Rezension

Keine "harmlosen" Berührungen

Ich stelle mich schlafend
von Deniz Ohde

Bewertet mit 5 Sternen

Yasemin sieht ihn zum ersten Mal auf dem Balkon der Nachbarwohnung. Vito ist gut aussehend, ein wenig verwegen, nicht wirklich durchschaubar, aber sie ist sich sicher, dass sie in ihn verliebt ist, denn gibt es nicht so viele Zeichen, die darauf hindeuten, dass sie füreinander bestimmt sind? So auch Jahre später, als sie sich nach Langem wiedersehen. Doch was das Schicksal vorherbestimmt zu haben scheint, wird für Yasemin zu einer folgenschweren, toxischen Beziehung.

Mich hat “Ich stelle mich schlafend” zunächst interessiert, da mir die Sprache der Autorin in ihrem Debütroman “Streulicht” wahnsinnig gut gefallen hat. Mit diesem Buch  habe ich mich allerdings schwerer getan.
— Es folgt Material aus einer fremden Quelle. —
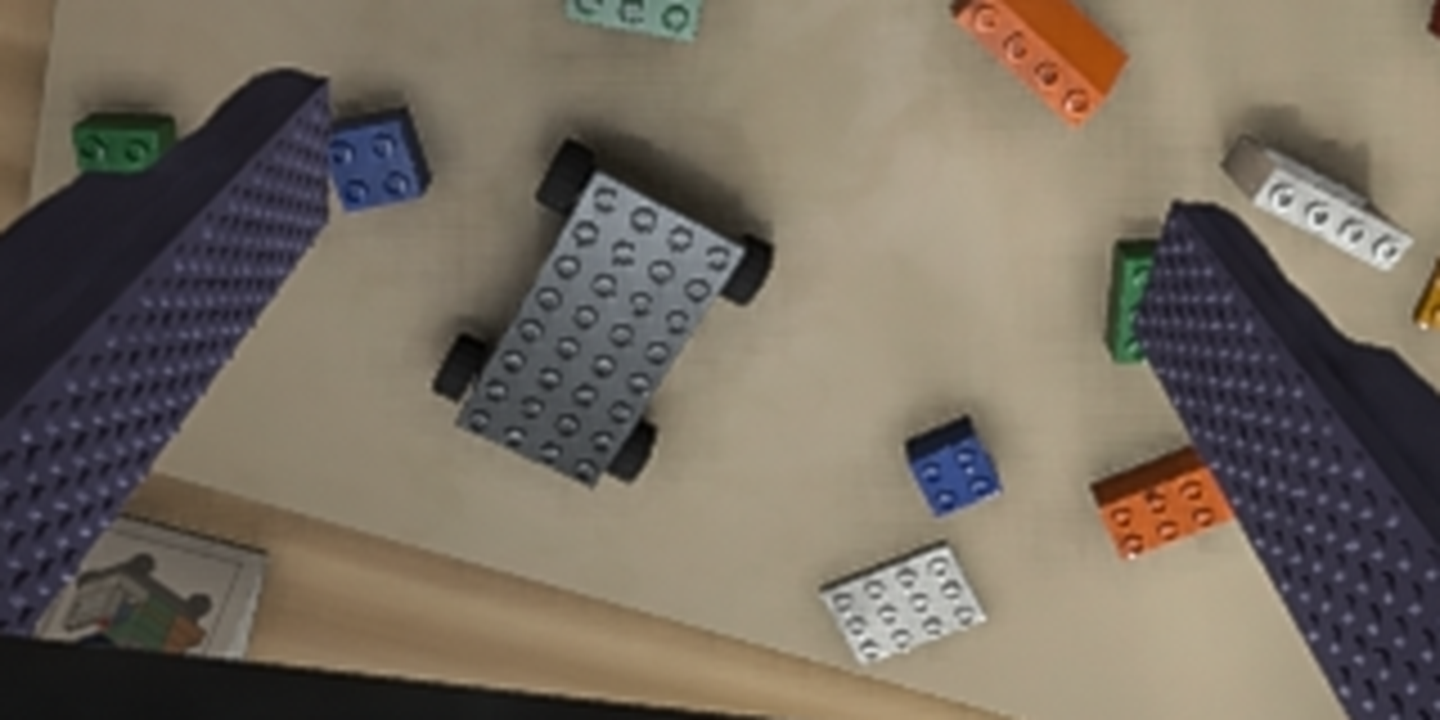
Vielleicht waren es die Zeitsprünge - der Anfang, der das Ende in Teilen schon vorweg zu nehmen scheint. Vielleicht war es die Hauptcharakterin, in die ich mich so schwer hineinfühlen konnte, aufgrund ihrer Angewohnheit alles als Zeichen des Schicksals zu interpretieren. Rückblickend sehe ich jedoch, dass es genau so eine Hauptfigur brauchte, um die drastische Abwärtsspirale zu zeichnen, die Deniz Ohde zum Thema ihres Romans macht.

In ungeschönten Worten entwirft sie das allzu präsente Bild einer Frau, die sich freiwillig in absolute Abhängigkeit begibt, ihre so mühsam erarbeitete Selbstbestimmung Mal um Mal wieder verliert durch das übergriffige Verhalten von Männern. Sie zeigt, wie selbst scheinbar “harmlose” Annäherungsversuche eine Frau in eine lebenslange Opferposition bringen können, in der sie die Schuld bei sich selbst sucht und sich nicht mehr gegen die Aggressionen zu wehren weiß. Es ist ein wahnsinnig wichtiges Buch, das für eine Null-Toleranz-Position gegenüber jeglichem, übergriffigem Verhalten stark macht. Ein Buch, das ich sehr ans Herz lege!